SALT LAKE CITY - The 2013 fire season in Utah was calm, compared to 2012, despite a couple of larger fires in August, the state's director of Natural Resource said.

Michael Skyler, whose agency has supervision for forest, fire and state lands, told a legislative committee Tuesday the 2013 fire season was a marked improvement from

2012, when 1,542 wildfires destroyed just short of a half-million acres in the Beehive state. There were 1,272 fires reported this season, Skyler said, but only 25 of them burned more than an acre of land.

The number of human-caused fires is also down significantly, the state leader reported. He said numbers as of Sept. 7 link 32 percent of blazes in the state to humans, while 50 percent of the fires in 2012 were caused by humans.  Approximately 68 percent of the fires during the 2013 season were caused by lightning, Skyler said.

Skyler said pro-active measures including the replanting of more than 1 million acres of state land with grass that stops fire in its tracks, had a significant impact on limiting the impact of fires this season. He said the state's investment of $6.8 million in fire suppression measures was money well spent.

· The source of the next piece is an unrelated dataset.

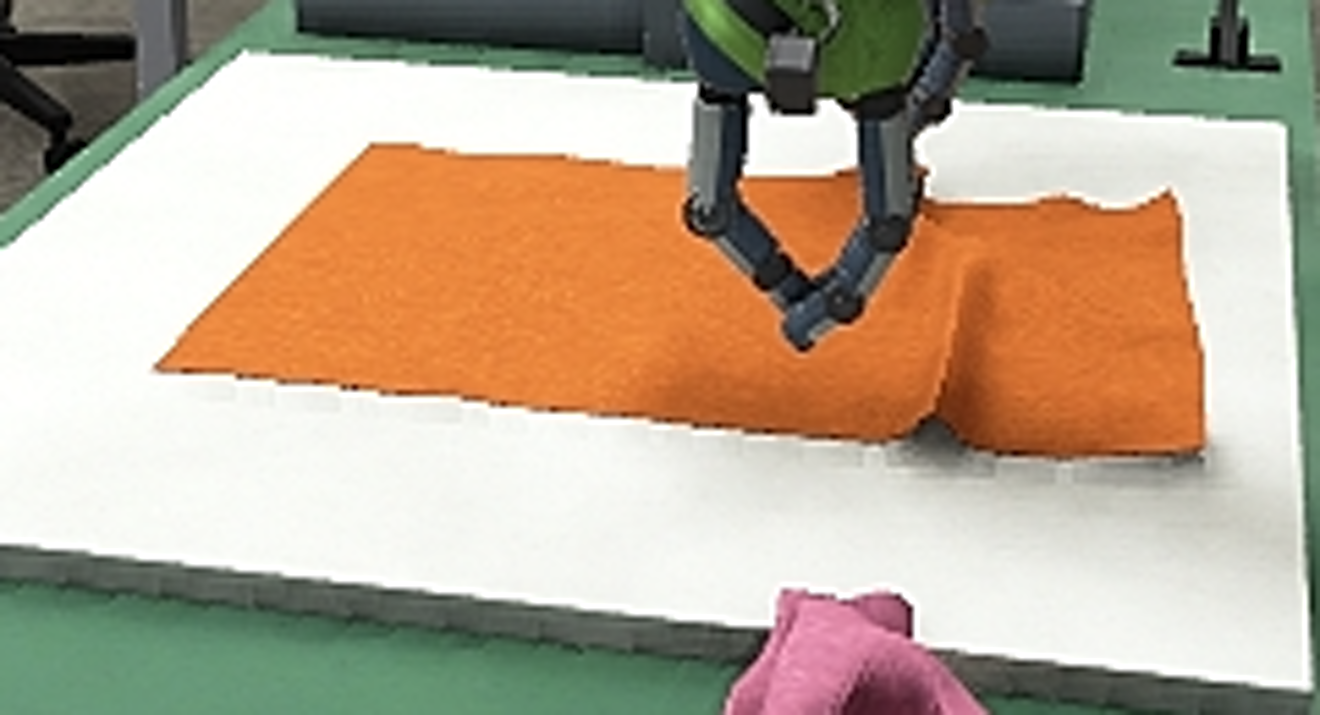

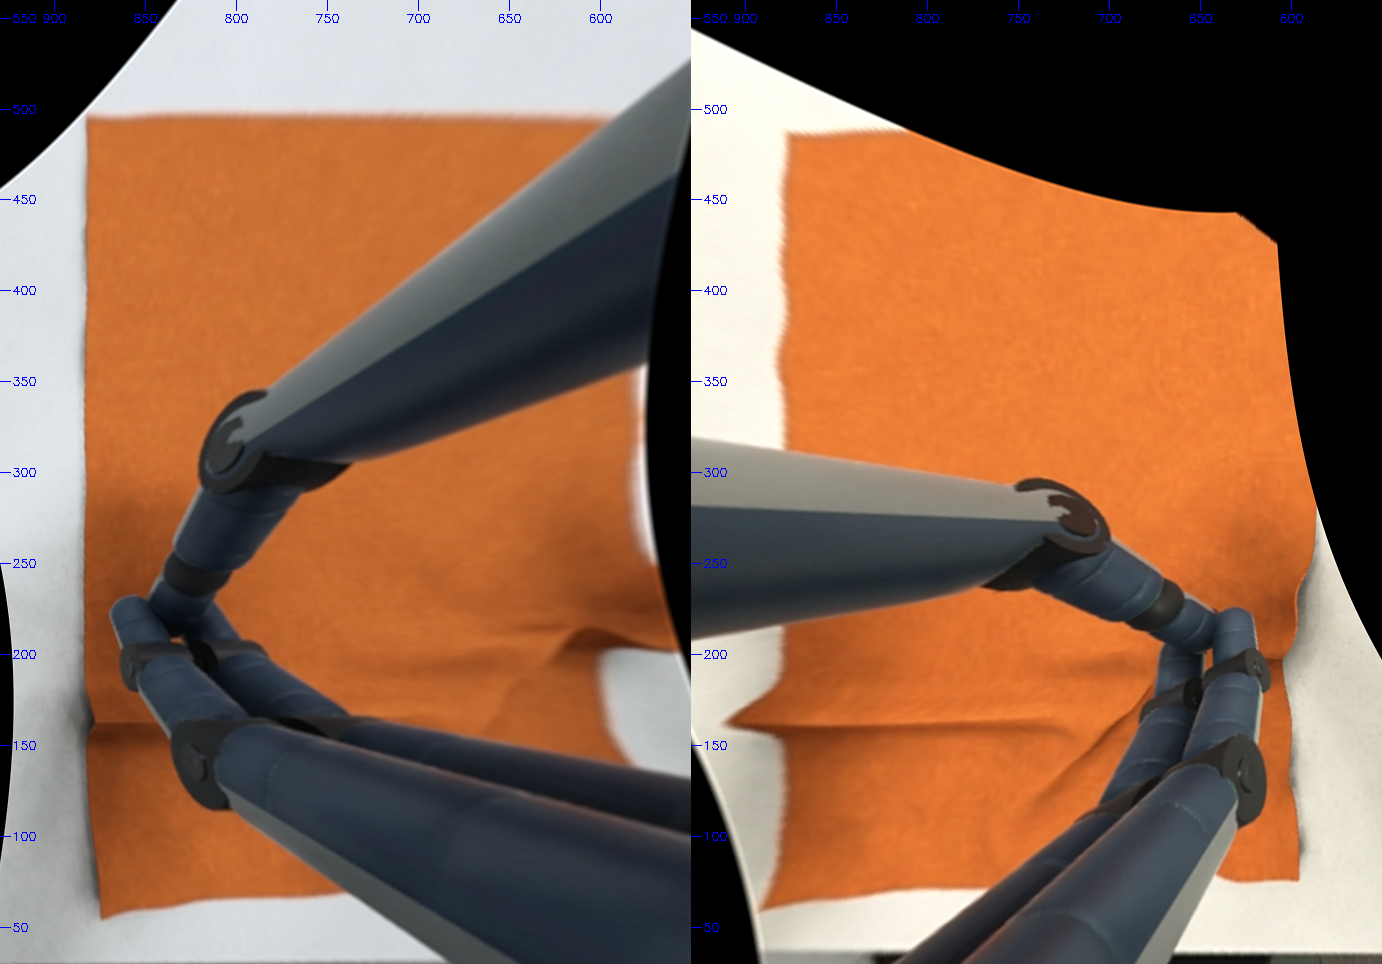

"Our return on investment saved millions. We're finding a way to minimize these catastrophic fires," Skyler told lawmakers.

Even with good news about the number of fires, state forester Dick Buehler has suggested all is not well on the fire front for Utah.

Buehler told lawmakers earlier this year forests in Utah are in the worst condition he's seen in his 30 years of service.

Buehler said there are implications in not letting nature do its thing and in living in the second-driest state in the United States. He said development also has increased the danger of fires.